Consequently, for a decade-and-a-half now I’ve been a serious reading campaigner. Now, not only have I grown further fierce in campaigning for people to love reading, my wife and I have stepped up by stepping down. What I mean by that is, we’ve enhanced our campaign but decided to go further down to the age where humans are most pliable: childhood. And we began with our own seven children. This is the philosophy behind Perbi Cubs Library Services. You may find the story behind Perbi Cubs here.
But being a reading enthusiast, let alone champion, hasn’t always been so. I used not to like reading, at all! Then two statements hit me hard and totally shifted my paradigm, absolutely altering my way of thinking.
THE ‘RACIST’ & ‘TREMENDOUS’ STATEMENTS THAT CHANGED EVERYTHING
The first statement, I randomly encountered on the internet. I was but a youth then. As I confess in my book READ!, “I was so angry my intestines could have gushed out. If I were light skinned my face would’ve turned tomato-red instantaneously.
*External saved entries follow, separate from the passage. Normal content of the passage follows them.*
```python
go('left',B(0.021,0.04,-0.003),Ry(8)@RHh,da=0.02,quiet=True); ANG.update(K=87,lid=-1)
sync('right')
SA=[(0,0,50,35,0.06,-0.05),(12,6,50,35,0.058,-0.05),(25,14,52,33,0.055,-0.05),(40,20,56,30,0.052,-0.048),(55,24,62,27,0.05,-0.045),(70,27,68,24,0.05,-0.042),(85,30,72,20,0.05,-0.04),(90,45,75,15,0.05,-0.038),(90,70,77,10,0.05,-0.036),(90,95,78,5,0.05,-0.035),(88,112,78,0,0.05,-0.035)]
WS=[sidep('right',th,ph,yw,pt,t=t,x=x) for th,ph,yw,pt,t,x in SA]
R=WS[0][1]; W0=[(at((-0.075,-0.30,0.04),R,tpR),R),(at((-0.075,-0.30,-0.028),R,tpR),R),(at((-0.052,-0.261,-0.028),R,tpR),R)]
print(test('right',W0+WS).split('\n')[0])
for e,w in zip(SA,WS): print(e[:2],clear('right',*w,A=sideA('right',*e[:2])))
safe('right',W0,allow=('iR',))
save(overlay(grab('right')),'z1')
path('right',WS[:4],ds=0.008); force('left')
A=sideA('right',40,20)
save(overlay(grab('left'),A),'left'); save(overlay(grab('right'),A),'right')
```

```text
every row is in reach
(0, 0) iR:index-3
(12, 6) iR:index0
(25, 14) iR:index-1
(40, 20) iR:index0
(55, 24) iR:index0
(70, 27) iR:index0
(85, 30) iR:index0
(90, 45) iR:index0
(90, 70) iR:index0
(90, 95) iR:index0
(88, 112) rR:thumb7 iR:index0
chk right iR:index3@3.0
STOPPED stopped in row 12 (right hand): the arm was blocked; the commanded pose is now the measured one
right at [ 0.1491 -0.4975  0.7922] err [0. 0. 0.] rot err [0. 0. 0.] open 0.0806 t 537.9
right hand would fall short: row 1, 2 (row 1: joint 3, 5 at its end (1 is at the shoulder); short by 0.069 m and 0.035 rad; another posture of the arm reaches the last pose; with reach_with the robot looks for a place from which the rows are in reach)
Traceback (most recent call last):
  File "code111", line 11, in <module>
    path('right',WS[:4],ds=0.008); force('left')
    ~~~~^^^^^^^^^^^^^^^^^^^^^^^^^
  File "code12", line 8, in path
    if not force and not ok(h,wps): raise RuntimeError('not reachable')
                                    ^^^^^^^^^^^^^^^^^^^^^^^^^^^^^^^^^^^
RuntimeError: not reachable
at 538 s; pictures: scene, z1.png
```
Yet deep, very deep down my heart I knew there was a truth in this almost racist statement glaring at me from the computer screen.” This is what it said: “THE BEST WAY TO HIDE SOMETHING FROM BLACK PEOPLE IS TO PUT IT IN A BOOK!” Ah! Upsetting! Yet in many ways this is true, I’m ashamed to admit: We don’t read!
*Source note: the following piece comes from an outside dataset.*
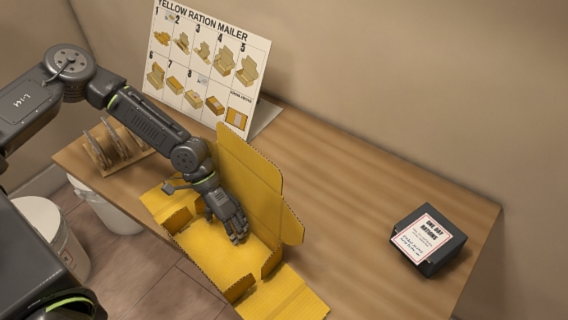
The other paradigm-knocking statement was Charlie ‘Tremendous’ Jones’ rather prophetic pronouncement: “You will be in five years where you are today except for the people you meet and the books you read.”
These two statements turned my life around to not only become a voracious reader and prolific writer, but an advocate of the same!
WHAT IS READING?
We all have read (or even still reading even right now) academic or technical texts to pass an exam or for promotion, for professional growth etc. That is not what I mean by my read campaign. When I speak of reading I mean leisure reading. Also known as “recreational reading, pleasure reading, free voluntary reading, and independent reading,” it is “independent, self-selected reading of a continuous text for a wide range of personal and social purposes. It can take place in and out of school, at any time” (International Reading Association).
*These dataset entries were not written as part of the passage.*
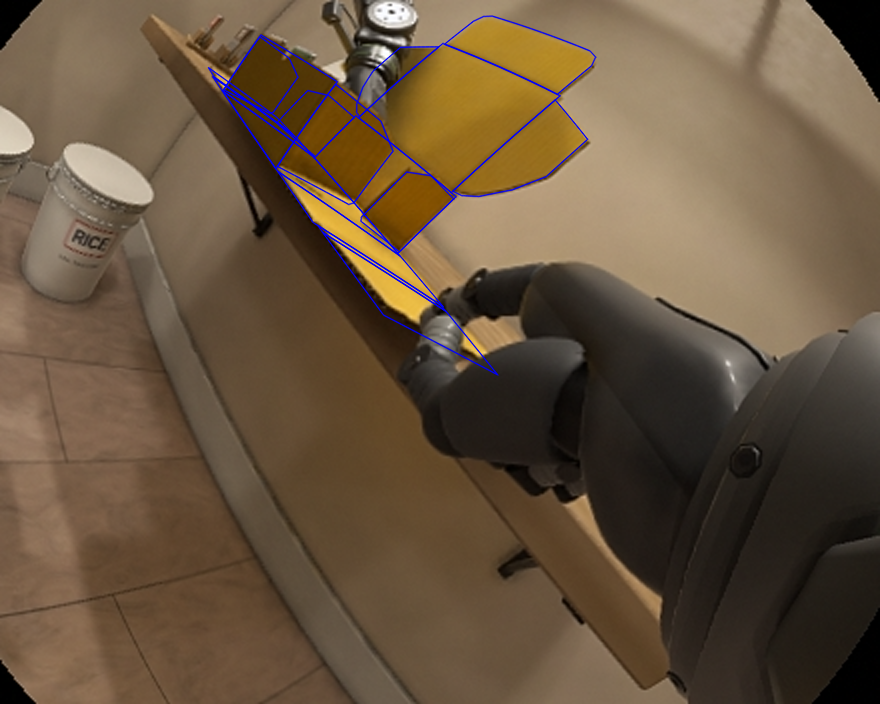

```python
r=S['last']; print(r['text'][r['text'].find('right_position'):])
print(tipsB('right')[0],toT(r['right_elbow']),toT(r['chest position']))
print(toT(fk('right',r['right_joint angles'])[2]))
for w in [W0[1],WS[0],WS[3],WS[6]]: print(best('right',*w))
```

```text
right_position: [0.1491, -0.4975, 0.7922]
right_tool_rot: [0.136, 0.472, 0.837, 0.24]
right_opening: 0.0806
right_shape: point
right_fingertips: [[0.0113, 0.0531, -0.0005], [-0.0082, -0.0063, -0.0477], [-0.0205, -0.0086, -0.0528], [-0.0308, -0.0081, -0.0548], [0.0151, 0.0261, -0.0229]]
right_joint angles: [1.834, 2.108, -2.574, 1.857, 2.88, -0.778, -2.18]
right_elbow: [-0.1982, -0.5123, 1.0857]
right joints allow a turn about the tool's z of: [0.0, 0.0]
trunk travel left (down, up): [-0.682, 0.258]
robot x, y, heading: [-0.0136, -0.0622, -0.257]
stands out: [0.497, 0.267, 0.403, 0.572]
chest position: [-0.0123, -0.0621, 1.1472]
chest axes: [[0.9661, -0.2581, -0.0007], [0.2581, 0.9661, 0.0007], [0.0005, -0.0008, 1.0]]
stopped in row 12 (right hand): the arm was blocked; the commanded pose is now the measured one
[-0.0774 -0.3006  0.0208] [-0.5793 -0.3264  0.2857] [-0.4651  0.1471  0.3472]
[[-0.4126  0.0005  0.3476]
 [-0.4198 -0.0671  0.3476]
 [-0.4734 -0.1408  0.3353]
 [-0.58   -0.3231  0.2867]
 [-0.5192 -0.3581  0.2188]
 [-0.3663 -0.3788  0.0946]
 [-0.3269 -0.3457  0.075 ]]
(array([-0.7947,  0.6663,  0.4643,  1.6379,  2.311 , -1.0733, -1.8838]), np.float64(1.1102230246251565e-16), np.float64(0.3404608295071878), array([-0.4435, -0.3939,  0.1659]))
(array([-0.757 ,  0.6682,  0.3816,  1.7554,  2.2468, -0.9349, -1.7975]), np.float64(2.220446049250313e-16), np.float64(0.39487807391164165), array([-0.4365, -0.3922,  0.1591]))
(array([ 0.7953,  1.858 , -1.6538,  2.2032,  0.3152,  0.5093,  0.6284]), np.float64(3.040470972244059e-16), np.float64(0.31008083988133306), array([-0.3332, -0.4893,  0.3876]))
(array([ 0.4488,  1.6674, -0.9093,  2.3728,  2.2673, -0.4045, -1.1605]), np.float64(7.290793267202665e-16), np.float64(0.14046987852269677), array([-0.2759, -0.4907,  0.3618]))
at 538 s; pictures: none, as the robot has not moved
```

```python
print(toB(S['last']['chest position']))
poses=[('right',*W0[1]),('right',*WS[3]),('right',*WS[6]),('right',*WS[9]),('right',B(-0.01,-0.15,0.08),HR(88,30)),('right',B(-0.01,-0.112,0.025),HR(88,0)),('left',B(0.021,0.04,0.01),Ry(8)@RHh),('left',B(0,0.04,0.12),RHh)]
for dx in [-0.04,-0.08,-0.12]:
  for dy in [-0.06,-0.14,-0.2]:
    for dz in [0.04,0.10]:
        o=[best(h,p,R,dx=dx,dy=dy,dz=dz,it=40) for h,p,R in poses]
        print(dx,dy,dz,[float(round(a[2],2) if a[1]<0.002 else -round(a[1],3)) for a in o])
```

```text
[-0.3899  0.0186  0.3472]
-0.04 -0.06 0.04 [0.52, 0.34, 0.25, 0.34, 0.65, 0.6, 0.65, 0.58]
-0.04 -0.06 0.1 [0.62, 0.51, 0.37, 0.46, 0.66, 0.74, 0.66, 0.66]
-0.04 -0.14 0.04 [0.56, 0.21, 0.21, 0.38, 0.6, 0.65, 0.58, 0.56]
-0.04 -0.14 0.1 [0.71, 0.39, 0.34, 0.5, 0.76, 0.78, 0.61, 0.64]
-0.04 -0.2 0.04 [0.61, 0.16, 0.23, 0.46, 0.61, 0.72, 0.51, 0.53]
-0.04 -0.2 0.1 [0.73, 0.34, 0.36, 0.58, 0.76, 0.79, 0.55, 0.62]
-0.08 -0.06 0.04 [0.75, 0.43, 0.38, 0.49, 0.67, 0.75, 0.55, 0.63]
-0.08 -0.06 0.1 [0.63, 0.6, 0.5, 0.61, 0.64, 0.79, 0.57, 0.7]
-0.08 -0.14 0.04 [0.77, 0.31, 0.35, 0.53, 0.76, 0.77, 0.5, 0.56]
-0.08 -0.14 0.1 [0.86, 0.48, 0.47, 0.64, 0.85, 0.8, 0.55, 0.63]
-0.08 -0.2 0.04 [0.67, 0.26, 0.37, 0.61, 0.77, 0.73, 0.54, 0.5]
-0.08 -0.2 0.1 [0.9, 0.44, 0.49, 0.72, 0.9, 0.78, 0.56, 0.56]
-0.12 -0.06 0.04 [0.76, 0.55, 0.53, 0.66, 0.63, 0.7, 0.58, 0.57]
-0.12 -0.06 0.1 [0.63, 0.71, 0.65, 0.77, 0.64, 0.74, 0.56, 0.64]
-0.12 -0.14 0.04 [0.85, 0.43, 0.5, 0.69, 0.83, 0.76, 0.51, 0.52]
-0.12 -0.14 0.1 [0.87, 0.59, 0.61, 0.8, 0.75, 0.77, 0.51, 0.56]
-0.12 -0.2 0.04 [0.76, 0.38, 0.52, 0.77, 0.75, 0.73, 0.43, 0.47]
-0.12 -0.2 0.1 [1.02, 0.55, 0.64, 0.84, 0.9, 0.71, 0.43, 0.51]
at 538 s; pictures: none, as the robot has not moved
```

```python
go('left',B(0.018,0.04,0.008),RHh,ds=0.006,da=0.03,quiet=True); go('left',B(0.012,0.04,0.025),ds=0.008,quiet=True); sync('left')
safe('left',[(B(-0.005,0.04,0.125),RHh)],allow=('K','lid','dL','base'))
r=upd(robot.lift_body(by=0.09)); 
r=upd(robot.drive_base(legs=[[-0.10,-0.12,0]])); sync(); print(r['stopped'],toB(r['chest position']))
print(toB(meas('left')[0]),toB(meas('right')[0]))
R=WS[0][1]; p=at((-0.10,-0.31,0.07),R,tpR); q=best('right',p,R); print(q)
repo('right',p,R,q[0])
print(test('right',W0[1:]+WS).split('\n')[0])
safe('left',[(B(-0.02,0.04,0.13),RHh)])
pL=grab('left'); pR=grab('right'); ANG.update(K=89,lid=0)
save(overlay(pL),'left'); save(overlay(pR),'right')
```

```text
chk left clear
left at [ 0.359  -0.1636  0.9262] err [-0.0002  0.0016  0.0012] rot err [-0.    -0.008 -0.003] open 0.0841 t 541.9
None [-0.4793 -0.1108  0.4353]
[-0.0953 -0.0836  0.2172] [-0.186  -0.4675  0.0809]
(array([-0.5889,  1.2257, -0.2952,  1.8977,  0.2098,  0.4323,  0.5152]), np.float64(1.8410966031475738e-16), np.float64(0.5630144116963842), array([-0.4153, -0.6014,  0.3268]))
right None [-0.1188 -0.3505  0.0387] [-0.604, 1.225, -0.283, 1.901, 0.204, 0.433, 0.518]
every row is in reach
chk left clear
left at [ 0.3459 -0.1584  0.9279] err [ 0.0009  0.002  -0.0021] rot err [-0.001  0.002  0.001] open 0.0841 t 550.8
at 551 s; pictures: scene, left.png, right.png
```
Samuel Johnson shares the following sentiments: “A man ought to read just as inclination leads him; for what he reads as a task will do him little good.” I get him. Leisure reading must be voluntary and pleasurable–not just a chore–if it is to benefit us maximally.
WHY MANY ARE SCHOOLED BUT STILL “ILLITERATE”
Several of us who have learnt “ABCD…” and can practically function simply do not read. In my book READ!, first published in 2005, here’s my thesis: If you know how to read and you don’t, you are no different from the illiterate! The bottom line is the same: you both don’t read! That’s why the subtitle of the book is “You are an “illiterate” if you can read but don’t.” Many years ago Mark Twain put the same idea this way: “The man who does not read good books has no advantage over the man who cannot read them.”
CONCLUSION
If it’s any comfort to you, a guy who used not to like reading today reads several books at the same time! Even further, I’ve acquired this new habit of writing several books at the same time too! Something you need for your future to happen is hidden in a book near you. As they say at Perbi Cubs, “success is just a book away.” And it’s true. If you don’t believe Perbi Cubs or Charlie ‘T’ Jones, take it from me.